REHMDavid, thanks for your call. And you're listening to "The Diane Rehm Show." David Blight.
BLIGHTWell, I'll just say this. If this country could hold both of those ideas in their mind about Abraham Lincoln that David of Syracuse just expressed, we would go a very long way. We like our Lincoln pure. We want our Lincoln one thing. We want him either coming out of the womb freeing the slaves or coming out of the womb as a White Supremacist and a racist. We have to remember, this is a complicated, vexed, complex man and (unintelligible)...
REHMAnd he is human.
BLIGHTHe's very, very human. That's what makes him so interesting, frankly, but we love our heroes to be morally pure and we especially need some kind of moral purity at the heart of this horrifying, tragic event and it just can't be. Lincoln is both of those things. He grew up in an environment, Illinois, full of White Supremacy.

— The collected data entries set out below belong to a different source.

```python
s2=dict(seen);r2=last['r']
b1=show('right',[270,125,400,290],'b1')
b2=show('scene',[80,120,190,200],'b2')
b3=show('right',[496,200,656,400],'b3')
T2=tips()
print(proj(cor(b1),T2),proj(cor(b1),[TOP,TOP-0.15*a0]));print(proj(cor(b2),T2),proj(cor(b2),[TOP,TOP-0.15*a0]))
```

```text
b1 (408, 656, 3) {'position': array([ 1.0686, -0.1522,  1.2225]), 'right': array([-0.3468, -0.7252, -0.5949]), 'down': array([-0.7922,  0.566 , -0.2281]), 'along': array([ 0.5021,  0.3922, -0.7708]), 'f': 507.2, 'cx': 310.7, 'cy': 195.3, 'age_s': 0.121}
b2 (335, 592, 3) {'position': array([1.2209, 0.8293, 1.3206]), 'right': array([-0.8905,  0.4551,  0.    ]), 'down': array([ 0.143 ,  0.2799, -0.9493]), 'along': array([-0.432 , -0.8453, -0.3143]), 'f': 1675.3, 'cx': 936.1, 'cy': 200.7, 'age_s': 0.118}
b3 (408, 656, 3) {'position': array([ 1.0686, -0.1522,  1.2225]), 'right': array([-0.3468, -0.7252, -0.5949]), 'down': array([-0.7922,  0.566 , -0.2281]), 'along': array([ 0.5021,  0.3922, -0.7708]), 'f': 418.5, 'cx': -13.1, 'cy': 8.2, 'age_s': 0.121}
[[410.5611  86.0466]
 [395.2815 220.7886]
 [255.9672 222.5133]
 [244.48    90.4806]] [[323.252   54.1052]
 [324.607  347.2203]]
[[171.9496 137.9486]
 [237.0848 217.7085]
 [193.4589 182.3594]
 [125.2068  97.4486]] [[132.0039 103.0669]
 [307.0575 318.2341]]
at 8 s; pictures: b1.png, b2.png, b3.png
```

It's somewhat of a marvel that he came out as morally clear in his mind about slavery as he did.
BLIGHTBut as Adam pointed out somewhere earlier, this was an extraordinarily talented and crafty politician as well who suddenly finds himself in an utterly unprecedented situation overseeing this massive war that has to both conquer the South, destroy its social institutions and then reinvent an American republic out of that destruction. And back to our original question, nobody knew where this was going...
REHMThe vote, yeah.
GLYMPHI totally agree and I think one -- another way to think about this and to look at it is to think about the black people who greeted Lincoln when he went to Richmond after surrender. The black people who greeted him in Washington after the Emancipation Proclamation who went to the White House, who said thank you, these people were not looking at a false God (laugh). They understood the immensity of what he had done, what he had accomplished.

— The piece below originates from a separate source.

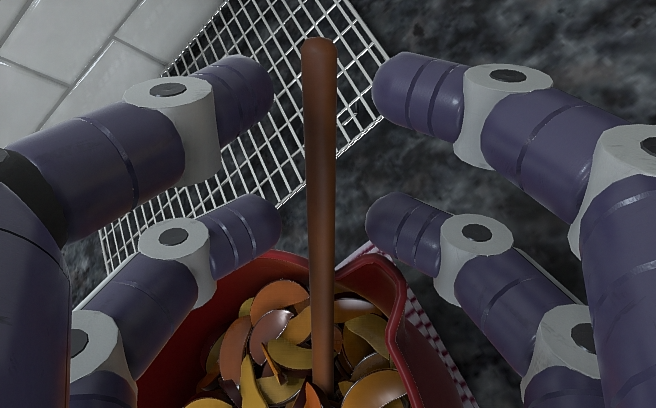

GLYMPHHe was not a perfect man, but he did grow. I would not call him the Great Emancipator, but he contributed to emancipation. Just as black people contributed and black people may -- you know, I don't know if you can say they contributed by sort of pushing him to do what he knew had to be done eventually and he stepped up and he did it. He didn't do it perfectly, he didn't do it fully, but it set the stage for the 13th Amendment to the Constitution.

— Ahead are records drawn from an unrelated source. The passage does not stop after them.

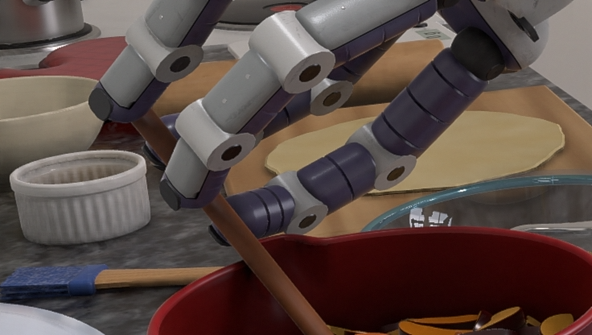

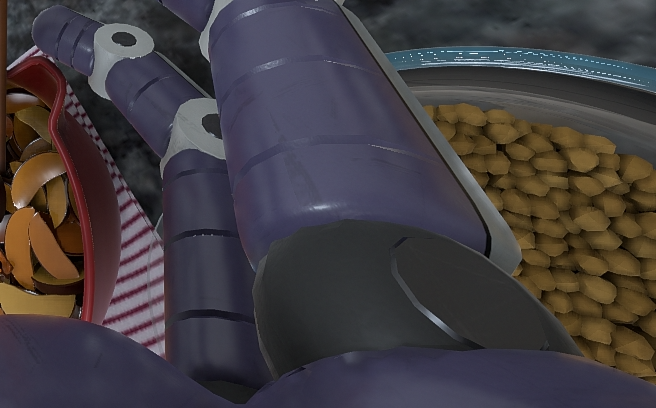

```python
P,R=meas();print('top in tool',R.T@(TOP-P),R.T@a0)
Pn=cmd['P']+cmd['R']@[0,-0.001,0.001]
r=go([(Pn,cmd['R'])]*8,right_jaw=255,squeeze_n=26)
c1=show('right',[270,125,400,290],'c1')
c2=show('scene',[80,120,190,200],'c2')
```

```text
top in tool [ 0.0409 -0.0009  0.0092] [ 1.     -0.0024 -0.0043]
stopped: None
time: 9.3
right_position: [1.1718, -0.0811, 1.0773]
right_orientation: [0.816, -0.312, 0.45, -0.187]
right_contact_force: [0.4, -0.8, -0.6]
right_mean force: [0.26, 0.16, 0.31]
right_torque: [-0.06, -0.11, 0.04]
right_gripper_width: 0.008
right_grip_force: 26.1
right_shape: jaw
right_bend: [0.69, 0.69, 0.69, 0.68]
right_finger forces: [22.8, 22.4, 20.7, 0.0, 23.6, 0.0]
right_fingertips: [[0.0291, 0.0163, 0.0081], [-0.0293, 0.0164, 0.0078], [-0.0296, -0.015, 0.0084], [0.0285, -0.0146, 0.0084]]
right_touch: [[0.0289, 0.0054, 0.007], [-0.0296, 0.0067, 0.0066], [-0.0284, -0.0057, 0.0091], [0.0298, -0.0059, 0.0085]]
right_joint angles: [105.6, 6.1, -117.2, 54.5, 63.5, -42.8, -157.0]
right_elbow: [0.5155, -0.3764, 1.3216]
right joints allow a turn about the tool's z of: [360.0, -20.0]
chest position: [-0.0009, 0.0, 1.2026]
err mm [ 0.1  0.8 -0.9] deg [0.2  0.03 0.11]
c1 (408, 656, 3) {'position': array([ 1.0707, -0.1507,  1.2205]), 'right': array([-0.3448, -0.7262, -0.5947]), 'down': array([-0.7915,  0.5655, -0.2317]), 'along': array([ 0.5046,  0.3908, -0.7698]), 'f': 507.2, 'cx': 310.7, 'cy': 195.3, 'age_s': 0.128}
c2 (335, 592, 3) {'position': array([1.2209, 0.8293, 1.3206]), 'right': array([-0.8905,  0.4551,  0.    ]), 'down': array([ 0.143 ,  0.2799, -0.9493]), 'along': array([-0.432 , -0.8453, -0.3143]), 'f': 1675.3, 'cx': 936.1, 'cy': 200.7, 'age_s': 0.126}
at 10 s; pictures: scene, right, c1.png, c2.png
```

REHMTo what extent did the book "Uncle Tom's Cabin" contribute to Lincoln's decision, Chandra?
MANNINGTo Lincoln's decision is tough to say because he's so closed-mouthed about what's really going on in his head. He's reputed to have said when meeting Harriet Beecher Stowe, so you're the little woman who caused this great war and it's a sort of a powerful story, but the sort of thing you'd think -- you could imagine him saying something along those lines. Who "Uncle Tom's Cabin" really did affect, although not in the most direct way or in the way we might think, were Union soldiers who, by and large, would have been children or young men when it was published.
MANNINGMany of them might have read it in their families. It was serialized in a magazine at first and they might've read it in that way. It was also made into a stage production and many of them would have seen it as a stage production. So "Uncle Tom's Cabin" was something people knew going to war in 1861 and what so struck -- I've done some work with Civil War soldiers and what they had to say about slavery during the war and in reading thousands of soldiers, one of the things that really struck me was how often they talked about "Uncle Tom's Cabin."
MANNINGAnd what they said was, she was no bleeding heart liberal after all, she was right and it was even worse.
REHMChandra Manning, she's associate professor at Georgetown University. I surely wish we had hours more to talk about this. David Blight is professor at Yale University, Thavolia Glymph is associate professor at Duke University, Adam Goodheart is an historian at Washington College and author of the new book "1861: The Civil War Awakening." Thank you all so much.
MANNINGThank you very much.
REHMAnd thanks for listening, all. I'm Diane Rehm.